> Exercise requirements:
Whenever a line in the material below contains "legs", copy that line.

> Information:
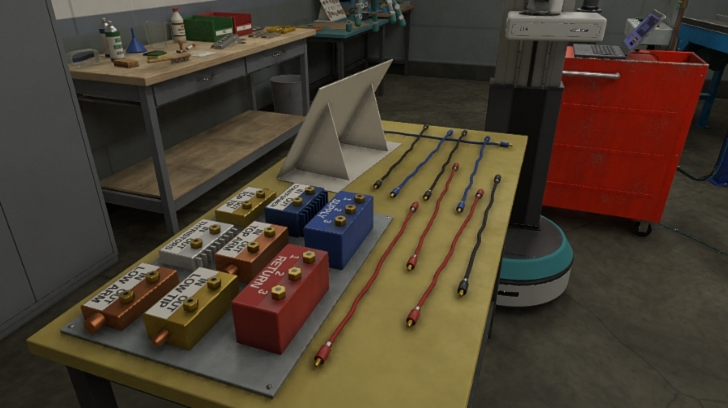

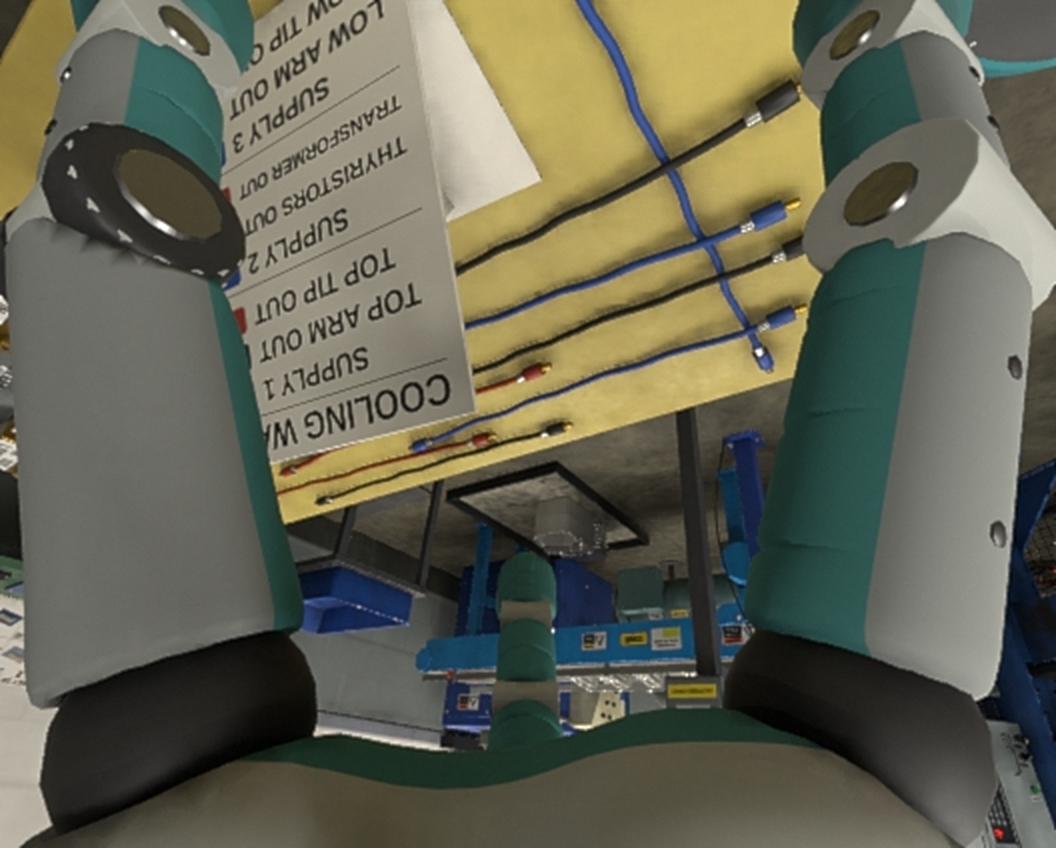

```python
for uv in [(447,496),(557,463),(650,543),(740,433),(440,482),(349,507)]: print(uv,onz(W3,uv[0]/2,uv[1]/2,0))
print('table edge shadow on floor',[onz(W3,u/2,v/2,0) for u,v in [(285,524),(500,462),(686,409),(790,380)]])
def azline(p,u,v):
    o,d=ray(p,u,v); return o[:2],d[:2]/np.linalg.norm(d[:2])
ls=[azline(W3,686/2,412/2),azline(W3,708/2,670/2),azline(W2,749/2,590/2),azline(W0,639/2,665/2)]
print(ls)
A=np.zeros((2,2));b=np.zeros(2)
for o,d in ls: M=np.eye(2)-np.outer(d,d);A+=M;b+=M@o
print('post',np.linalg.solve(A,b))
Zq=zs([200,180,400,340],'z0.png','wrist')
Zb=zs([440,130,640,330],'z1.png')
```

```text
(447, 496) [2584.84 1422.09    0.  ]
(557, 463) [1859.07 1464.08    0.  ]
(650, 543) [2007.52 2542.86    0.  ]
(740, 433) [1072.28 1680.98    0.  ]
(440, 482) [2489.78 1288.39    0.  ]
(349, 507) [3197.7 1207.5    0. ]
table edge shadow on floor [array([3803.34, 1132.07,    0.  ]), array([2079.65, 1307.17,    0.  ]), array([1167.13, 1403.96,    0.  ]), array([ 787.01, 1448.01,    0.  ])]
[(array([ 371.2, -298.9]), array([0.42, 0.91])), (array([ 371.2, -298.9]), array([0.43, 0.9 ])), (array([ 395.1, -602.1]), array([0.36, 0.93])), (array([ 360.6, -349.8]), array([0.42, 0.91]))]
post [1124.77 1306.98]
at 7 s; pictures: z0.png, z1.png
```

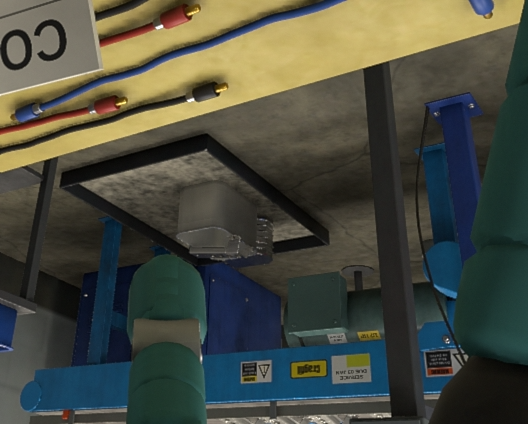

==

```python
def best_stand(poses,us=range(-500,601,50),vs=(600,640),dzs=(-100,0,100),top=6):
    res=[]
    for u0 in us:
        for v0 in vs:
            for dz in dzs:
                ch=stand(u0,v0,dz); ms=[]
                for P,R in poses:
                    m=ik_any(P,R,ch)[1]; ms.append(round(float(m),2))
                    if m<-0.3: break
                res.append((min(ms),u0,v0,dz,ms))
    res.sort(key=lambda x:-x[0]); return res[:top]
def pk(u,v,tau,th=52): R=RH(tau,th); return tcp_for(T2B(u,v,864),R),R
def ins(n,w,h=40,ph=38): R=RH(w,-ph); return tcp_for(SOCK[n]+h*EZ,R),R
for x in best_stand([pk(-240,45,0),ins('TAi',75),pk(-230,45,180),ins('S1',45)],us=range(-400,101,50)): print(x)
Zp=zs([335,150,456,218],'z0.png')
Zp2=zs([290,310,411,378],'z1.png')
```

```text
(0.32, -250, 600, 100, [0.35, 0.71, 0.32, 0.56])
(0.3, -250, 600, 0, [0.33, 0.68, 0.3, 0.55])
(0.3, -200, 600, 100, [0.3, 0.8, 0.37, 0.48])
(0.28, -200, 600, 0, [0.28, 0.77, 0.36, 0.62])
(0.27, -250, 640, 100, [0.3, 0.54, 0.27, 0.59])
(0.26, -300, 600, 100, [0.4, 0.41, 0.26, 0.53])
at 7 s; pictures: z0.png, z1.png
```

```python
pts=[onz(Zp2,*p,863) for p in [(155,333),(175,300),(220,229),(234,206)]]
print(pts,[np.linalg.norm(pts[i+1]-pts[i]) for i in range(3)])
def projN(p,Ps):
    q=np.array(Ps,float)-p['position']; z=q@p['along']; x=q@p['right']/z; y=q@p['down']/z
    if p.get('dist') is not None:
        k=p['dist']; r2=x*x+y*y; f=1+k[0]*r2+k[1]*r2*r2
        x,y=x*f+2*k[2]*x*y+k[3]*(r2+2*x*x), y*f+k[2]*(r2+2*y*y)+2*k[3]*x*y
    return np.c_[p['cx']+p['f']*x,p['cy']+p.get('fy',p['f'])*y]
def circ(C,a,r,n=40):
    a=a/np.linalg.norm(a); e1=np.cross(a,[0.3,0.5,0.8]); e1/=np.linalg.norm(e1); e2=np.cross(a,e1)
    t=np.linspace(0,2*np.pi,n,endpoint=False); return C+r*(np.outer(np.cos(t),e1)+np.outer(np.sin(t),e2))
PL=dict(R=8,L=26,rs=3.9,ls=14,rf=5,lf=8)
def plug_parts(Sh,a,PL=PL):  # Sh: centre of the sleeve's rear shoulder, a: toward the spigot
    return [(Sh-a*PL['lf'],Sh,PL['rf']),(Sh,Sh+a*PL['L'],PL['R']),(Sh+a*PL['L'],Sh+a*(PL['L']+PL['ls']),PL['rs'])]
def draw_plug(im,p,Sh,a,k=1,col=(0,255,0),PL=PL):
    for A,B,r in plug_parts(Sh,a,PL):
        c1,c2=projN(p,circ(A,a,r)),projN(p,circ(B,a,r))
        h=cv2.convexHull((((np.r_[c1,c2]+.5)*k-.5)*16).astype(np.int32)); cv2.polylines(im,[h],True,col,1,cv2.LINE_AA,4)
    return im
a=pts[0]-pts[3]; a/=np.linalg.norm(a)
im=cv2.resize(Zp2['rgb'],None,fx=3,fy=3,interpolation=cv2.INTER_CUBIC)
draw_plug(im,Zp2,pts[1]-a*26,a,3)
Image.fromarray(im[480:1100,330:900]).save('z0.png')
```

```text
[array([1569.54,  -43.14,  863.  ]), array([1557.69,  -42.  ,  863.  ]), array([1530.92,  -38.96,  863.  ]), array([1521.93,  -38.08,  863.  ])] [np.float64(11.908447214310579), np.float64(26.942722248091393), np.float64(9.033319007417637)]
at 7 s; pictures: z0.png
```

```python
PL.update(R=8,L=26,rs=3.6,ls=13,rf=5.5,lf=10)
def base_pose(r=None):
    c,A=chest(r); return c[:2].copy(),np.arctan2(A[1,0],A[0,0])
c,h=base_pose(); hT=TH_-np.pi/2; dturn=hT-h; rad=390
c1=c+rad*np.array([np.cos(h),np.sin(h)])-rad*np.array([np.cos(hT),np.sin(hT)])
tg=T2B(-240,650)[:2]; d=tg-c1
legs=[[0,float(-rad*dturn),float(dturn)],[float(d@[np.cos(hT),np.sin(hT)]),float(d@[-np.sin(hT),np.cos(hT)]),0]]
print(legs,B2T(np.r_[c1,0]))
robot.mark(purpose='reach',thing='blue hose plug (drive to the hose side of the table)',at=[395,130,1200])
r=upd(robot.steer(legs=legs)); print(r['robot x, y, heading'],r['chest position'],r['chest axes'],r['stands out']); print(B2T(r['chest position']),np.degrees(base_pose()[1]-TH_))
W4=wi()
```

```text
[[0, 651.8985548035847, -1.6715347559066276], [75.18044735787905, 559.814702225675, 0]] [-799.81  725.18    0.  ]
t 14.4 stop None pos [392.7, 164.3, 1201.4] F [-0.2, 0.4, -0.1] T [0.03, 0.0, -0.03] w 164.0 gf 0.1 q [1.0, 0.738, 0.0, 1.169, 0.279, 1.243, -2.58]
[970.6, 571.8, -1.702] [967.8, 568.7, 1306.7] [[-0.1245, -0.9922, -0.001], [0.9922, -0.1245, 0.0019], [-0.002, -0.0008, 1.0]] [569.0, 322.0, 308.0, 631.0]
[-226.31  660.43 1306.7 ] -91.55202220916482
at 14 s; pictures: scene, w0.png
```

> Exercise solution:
legs=[[0,float(-rad*dturn),float(dturn)],[float(d@[np.cos(hT),np.sin(hT)]),float(d@[-np.sin(hT),np.cos(hT)]),0]]
print(legs,B2T(np.r_[c1,0]))
r=upd(robot.steer(legs=legs)); print(r['robot x, y, heading'],r['chest position'],r['chest axes'],r['stands out']); print(B2T(r['chest position']),np.degrees(base_pose()[1]-TH_))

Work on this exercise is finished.